TELEVISION personality Terry Wogan has sold his Scottish forestry
investments.
The Irish-born entertainer was one of several showbusiness stars who
bought woodland in Caithness and Sutherland for tax-relief purposes.
Wogan took a #115,000 stake in commercial tree-planting 10 years ago,
when he bought three remote moorland sites totalling 1430 acres at the
height of the Flow Country ''trees versus birds'' controversy. The tax
concessions for new forest schemes were axed in the 1988 Budget but they
continued for existing plantations up to two years ago.
Now Wogan has sold the land for which he paid about #80 per acre. The
current rate is #120 an acre but he would have expected to get #160 when
he first invested 10 years ago.
Others who bought land for forestry were snooker stars Steve Davis and
Alex Higgins.
Wogan's land was managed by Fountain Forestry and planted mainly with
Sitka spruce and Lodgepole pine. He had planned to sell to a
Lancashire-based businessman, a forestry insider said yesterday, but
Fountain invoked a pre-emption right and bought all three sites instead.
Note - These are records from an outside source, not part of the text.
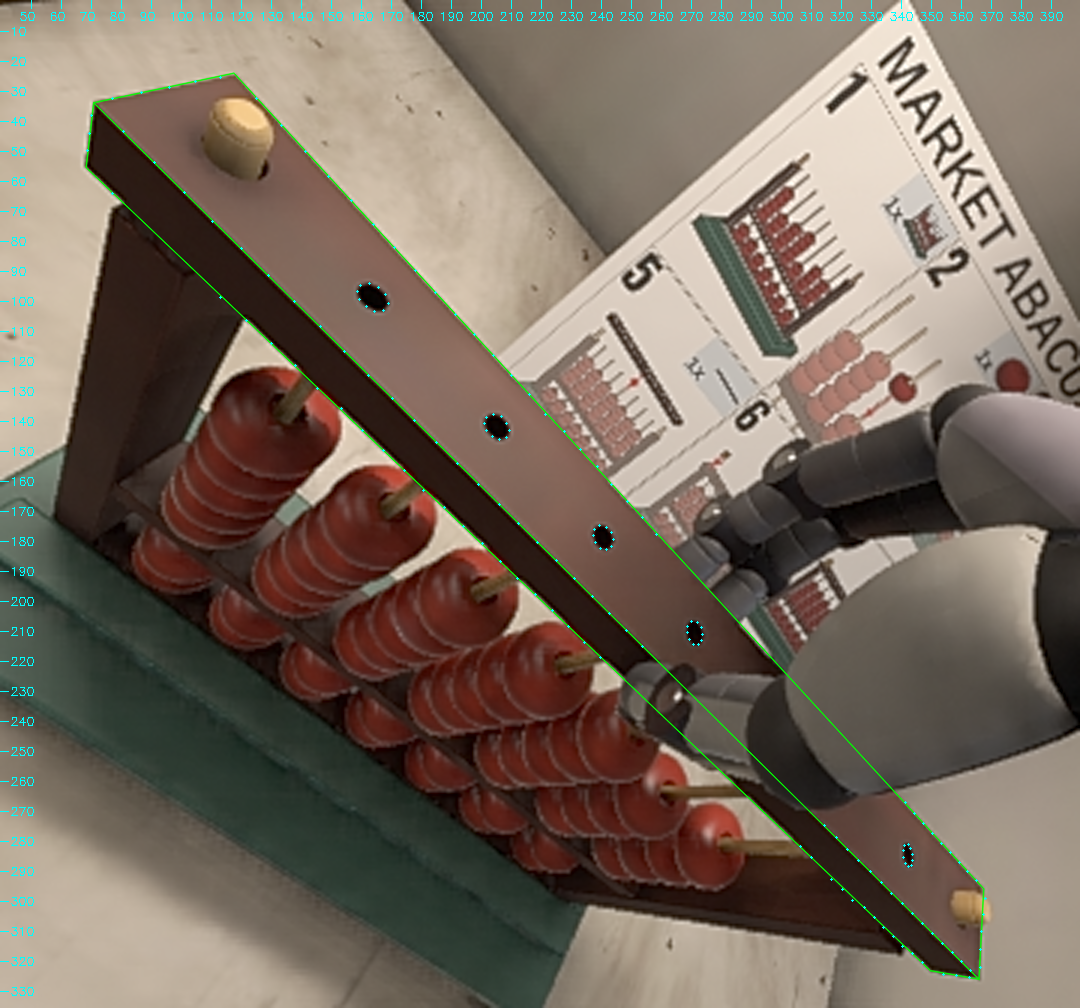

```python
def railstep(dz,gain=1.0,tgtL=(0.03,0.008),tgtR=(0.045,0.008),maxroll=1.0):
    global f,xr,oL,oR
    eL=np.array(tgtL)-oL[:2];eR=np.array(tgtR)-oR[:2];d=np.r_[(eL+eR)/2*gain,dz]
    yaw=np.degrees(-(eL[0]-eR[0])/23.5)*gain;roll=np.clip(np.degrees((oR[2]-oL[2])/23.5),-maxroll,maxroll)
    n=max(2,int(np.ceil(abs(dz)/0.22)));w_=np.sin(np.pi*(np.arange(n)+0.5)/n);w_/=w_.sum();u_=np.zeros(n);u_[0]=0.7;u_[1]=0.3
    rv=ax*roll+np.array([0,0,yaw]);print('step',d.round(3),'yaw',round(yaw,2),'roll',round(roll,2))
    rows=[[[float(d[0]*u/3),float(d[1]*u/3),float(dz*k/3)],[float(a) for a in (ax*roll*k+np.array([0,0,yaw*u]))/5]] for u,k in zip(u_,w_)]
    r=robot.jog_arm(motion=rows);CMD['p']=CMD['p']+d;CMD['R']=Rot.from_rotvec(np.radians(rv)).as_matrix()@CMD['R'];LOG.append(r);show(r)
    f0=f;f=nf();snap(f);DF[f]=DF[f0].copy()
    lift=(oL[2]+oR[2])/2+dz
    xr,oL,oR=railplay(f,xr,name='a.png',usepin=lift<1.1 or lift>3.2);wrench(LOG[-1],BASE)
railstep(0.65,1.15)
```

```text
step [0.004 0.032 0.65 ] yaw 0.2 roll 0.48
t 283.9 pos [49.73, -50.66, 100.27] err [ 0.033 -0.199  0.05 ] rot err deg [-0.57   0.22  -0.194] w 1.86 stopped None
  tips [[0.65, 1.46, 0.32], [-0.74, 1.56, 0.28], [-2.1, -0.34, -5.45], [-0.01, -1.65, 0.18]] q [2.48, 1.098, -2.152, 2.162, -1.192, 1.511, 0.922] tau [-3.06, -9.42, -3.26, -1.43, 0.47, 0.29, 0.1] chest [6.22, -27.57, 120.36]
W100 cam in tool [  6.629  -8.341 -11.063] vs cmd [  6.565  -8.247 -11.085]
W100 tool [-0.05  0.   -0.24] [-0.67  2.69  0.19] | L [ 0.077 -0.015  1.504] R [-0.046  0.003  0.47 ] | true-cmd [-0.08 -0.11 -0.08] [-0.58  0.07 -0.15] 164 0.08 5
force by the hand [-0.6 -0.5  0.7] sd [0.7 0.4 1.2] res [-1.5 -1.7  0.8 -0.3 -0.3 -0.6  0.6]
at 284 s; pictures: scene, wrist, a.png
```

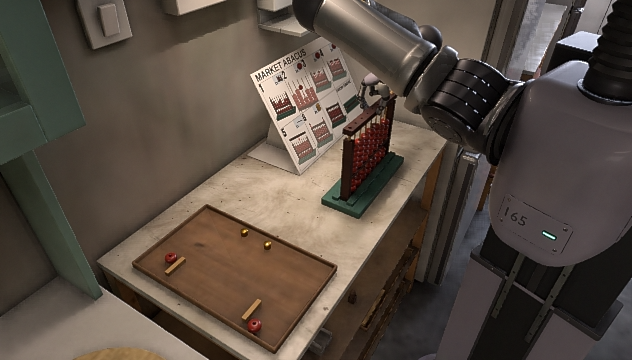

Mr Bruce Taylor, of chartered surveyors Bell Ingram's Ardgay,
Sutherland, office, said there was evidence that plantation owners were
seeing levels of financial return well below expectations.
''They have committed significant amounts of personal income to such
projects in the belief that the capital value of their property would be
well in excess of current market values.''
Forest sales at the 10year stage were common practice but prices were
lower in the Flow Country because of extra problems which included the
danger of wind damage, a 40-year wait for harvesting, and the
difficulties of hauling timber down forest tracks and narrow roads.
The Flow Country hit the headlines when conservationists claimed
forestry was destroying the largest single area of scarce blanket bog in
the world.
It is vital to sustain breeding populations of Dunlin, Greenshank,
Golden Plover, Arctic Skua, and other rare species of birds.
A Fountain Forestry spokesman in Inverness said yesterday: ''Because
of the level of publicity there has been in the past about the Flow
Country controversy, we are not commenting at this time.''
Terry Wogan was on holiday and not available for comment. His
London-based accountant also declined to say anything.